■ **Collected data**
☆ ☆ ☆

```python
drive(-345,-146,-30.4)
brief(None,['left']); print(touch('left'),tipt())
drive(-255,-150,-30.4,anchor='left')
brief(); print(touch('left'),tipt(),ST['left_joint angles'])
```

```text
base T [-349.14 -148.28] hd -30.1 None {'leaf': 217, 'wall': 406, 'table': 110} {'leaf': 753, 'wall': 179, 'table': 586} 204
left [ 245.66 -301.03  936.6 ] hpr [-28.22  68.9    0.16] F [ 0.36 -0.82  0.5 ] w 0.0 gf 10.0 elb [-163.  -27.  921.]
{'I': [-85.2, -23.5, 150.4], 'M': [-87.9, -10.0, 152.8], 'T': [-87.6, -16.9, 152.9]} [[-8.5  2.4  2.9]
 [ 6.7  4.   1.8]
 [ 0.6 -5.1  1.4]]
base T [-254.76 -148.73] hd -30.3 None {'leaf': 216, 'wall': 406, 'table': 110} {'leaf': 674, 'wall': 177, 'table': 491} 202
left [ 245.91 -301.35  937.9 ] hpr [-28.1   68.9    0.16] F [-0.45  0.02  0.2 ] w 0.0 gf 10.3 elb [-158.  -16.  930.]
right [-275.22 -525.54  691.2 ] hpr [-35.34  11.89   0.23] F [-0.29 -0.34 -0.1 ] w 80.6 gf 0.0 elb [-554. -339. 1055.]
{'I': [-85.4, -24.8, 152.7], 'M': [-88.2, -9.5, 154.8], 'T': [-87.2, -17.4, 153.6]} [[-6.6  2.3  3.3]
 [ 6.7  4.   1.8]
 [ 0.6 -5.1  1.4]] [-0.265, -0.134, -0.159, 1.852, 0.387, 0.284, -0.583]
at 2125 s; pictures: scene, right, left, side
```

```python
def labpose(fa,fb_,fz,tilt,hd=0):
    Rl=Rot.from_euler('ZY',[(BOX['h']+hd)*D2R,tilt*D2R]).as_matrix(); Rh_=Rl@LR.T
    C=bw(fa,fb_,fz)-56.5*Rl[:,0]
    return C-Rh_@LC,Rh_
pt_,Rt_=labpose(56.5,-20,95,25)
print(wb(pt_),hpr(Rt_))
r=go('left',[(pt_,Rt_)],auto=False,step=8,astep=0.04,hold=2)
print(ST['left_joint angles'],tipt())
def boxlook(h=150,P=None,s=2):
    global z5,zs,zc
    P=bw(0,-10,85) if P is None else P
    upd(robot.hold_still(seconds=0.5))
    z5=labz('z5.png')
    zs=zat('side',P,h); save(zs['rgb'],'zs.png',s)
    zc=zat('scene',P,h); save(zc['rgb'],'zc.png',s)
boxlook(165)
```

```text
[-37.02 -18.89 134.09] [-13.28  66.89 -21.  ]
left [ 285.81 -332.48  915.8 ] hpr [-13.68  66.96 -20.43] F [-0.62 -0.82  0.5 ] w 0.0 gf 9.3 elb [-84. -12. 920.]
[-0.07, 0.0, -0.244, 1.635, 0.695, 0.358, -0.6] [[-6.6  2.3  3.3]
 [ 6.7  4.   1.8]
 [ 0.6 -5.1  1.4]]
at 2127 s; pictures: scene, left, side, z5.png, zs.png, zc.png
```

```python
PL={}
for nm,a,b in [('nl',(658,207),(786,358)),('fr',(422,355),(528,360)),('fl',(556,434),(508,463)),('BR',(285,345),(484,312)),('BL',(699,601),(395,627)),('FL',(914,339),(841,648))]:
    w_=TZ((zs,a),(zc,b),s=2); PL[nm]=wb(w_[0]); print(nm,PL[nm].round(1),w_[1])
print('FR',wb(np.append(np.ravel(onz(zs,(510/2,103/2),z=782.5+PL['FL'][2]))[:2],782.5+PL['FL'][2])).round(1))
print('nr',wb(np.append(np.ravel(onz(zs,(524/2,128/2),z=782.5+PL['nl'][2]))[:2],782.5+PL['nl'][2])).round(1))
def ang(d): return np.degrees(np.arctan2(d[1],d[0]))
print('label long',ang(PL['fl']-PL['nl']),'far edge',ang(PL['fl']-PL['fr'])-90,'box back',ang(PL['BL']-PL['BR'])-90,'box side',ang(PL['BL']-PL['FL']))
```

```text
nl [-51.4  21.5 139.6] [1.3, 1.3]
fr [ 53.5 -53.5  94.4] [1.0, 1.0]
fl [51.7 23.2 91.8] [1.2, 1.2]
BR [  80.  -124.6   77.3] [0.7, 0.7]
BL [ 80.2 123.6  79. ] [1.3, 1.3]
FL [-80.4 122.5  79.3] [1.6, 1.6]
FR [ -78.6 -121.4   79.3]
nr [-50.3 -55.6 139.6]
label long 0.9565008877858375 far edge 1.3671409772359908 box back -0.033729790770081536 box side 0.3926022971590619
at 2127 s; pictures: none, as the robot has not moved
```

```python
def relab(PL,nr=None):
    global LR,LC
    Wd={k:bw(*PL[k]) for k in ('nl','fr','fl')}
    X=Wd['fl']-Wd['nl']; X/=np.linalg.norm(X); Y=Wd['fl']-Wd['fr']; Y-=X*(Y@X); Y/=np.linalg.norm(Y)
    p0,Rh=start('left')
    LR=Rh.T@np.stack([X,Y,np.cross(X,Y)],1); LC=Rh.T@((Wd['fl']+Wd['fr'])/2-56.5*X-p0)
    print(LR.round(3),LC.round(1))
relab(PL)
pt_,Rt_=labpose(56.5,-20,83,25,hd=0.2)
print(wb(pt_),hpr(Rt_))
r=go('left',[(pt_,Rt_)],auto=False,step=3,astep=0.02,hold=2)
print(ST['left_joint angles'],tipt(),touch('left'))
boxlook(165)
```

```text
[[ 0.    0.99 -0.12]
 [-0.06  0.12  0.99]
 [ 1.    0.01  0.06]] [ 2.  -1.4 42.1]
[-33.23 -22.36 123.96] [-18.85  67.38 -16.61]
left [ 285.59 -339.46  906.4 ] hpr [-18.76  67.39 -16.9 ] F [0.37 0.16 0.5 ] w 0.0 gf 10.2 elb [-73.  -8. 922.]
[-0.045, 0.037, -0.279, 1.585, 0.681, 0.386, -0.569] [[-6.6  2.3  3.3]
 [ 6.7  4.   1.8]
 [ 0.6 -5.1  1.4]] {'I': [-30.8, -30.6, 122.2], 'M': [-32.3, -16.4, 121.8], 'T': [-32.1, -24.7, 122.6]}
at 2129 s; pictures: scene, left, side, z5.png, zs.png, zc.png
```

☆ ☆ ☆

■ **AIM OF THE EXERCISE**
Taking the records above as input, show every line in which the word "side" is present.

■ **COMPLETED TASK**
at 2125 s; pictures: scene, right, left, side
    zs=zat('side',P,h); save(zs['rgb'],'zs.png',s)
at 2127 s; pictures: scene, left, side, z5.png, zs.png, zc.png
print('label long',ang(PL['fl']-PL['nl']),'far edge',ang(PL['fl']-PL['fr'])-90,'box back',ang(PL['BL']-PL['BR'])-90,'box side',ang(PL['BL']-PL['FL']))
label long 0.9565008877858375 far edge 1.3671409772359908 box back -0.033729790770081536 box side 0.3926022971590619
at 2129 s; pictures: scene, left, side, z5.png, zs.png, zc.png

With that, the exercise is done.